Sepertinya, keterlambatan bukan hanya melanda pribadi tapi sudah berimbas kepada project.

Saya terkadang bingung bin bingung karena permasalahan project schedule.

Sepertinya, keterlambatan bukan hanya melanda pribadi tapi sudah berimbas kepada project.

Berawal dari perbincangan dgn salah seorang kawan yg bekerja di suatu perusahaan kontraktor Migas.

Beliau menuturkan bh keterlambatan suatu project adalah suatu hal yg biasa.

Aneh? Ya, menurut saya adalah suatu hal yg aneh.

Apakah memang keterlambatan itu sudah sedemikian akutnya shg mempunyai pandangan bahwa ‘terlambat itu suatu hal yg biasa’?

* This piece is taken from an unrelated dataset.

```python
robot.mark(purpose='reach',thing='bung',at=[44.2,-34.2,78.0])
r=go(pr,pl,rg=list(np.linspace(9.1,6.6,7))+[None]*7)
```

Memang, biasanya 3rd party sudah menghitung-hitung dari segi cost bahwa cost yg mereka submit kpd client, lebih kurang sdh meng cover biaya penalty, atas dasar konsekuensi keterlambatan itu.

Tapi apakah setelah itu selesai urusan? Saya rasa tidak krn ada kepercayaan yg dipertaruhkan disini.

Dengan track record seperti ini, dalam project2 berikutnya kemungkinan besar client tdk akan mengundang perusahaan ybs kedalam tender2 pekerjaannya.